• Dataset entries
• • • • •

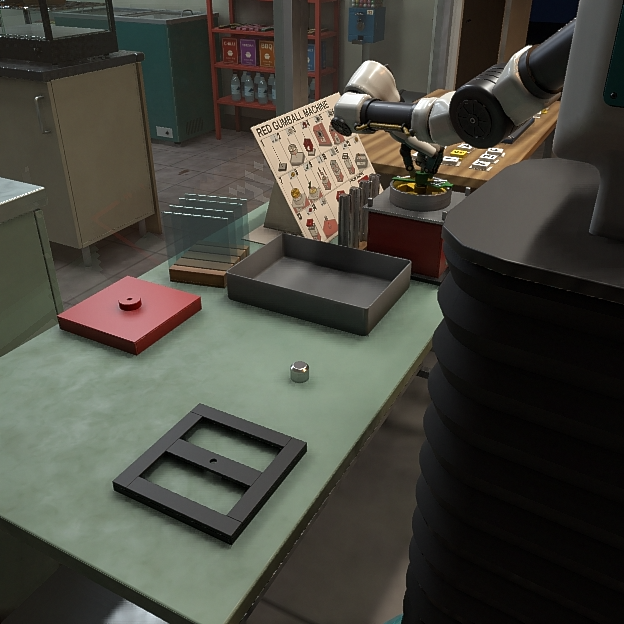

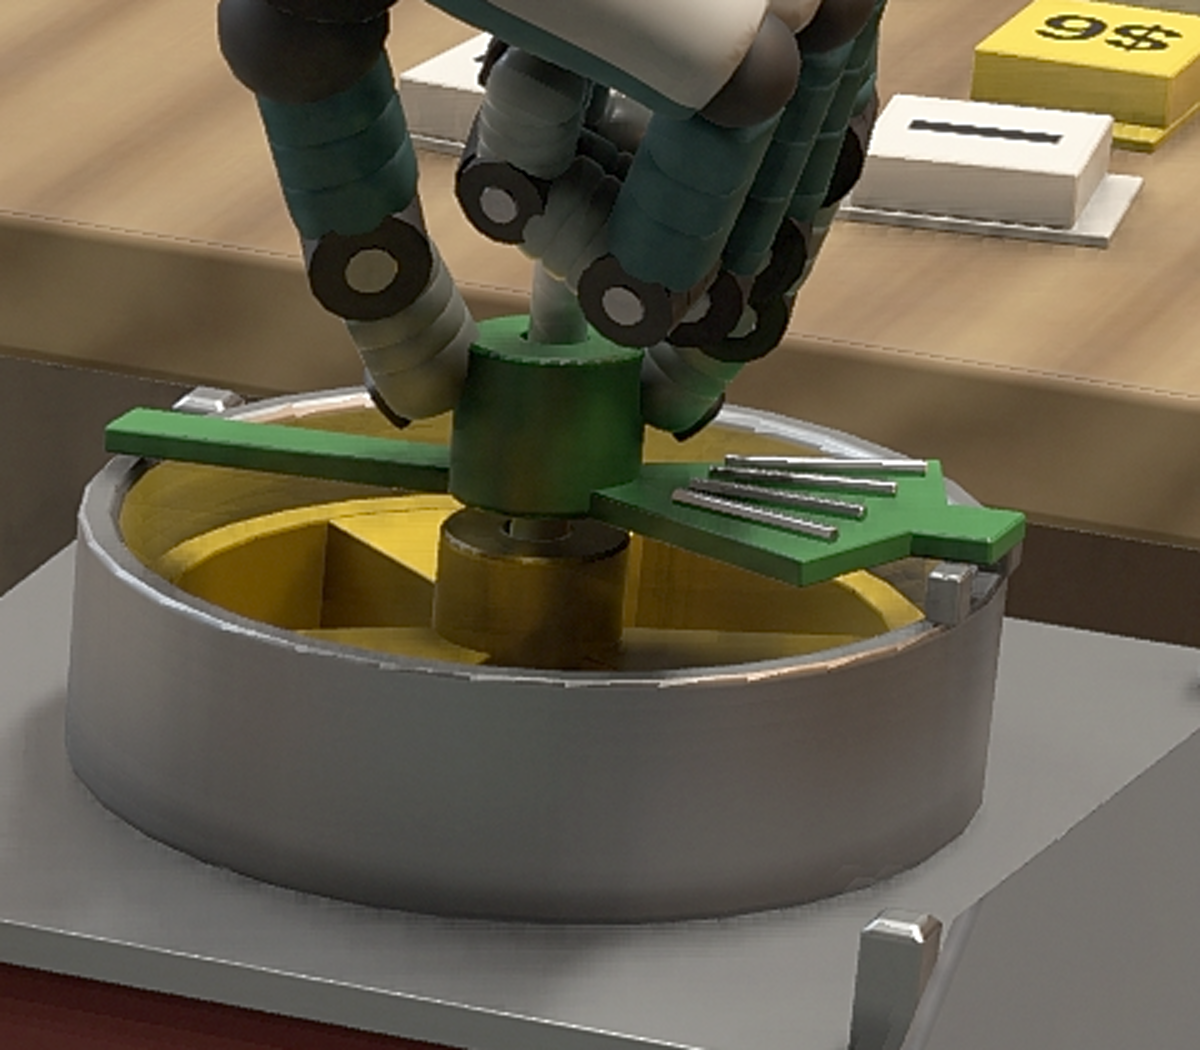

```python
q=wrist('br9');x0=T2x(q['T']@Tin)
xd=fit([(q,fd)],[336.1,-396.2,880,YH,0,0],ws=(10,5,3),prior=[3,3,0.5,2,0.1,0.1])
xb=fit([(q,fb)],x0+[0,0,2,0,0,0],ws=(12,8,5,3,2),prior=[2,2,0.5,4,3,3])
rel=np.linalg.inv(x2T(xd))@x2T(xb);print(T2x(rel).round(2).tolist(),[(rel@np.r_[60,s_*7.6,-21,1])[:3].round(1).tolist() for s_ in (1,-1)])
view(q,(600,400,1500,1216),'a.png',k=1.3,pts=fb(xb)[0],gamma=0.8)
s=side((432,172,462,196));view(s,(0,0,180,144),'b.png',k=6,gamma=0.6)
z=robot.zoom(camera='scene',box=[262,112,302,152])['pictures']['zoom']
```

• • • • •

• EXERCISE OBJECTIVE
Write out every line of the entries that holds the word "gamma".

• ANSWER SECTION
view(q,(600,400,1500,1216),'a.png',k=1.3,pts=fb(xb)[0],gamma=0.8)
s=side((432,172,462,196));view(s,(0,0,180,144),'b.png',k=6,gamma=0.6)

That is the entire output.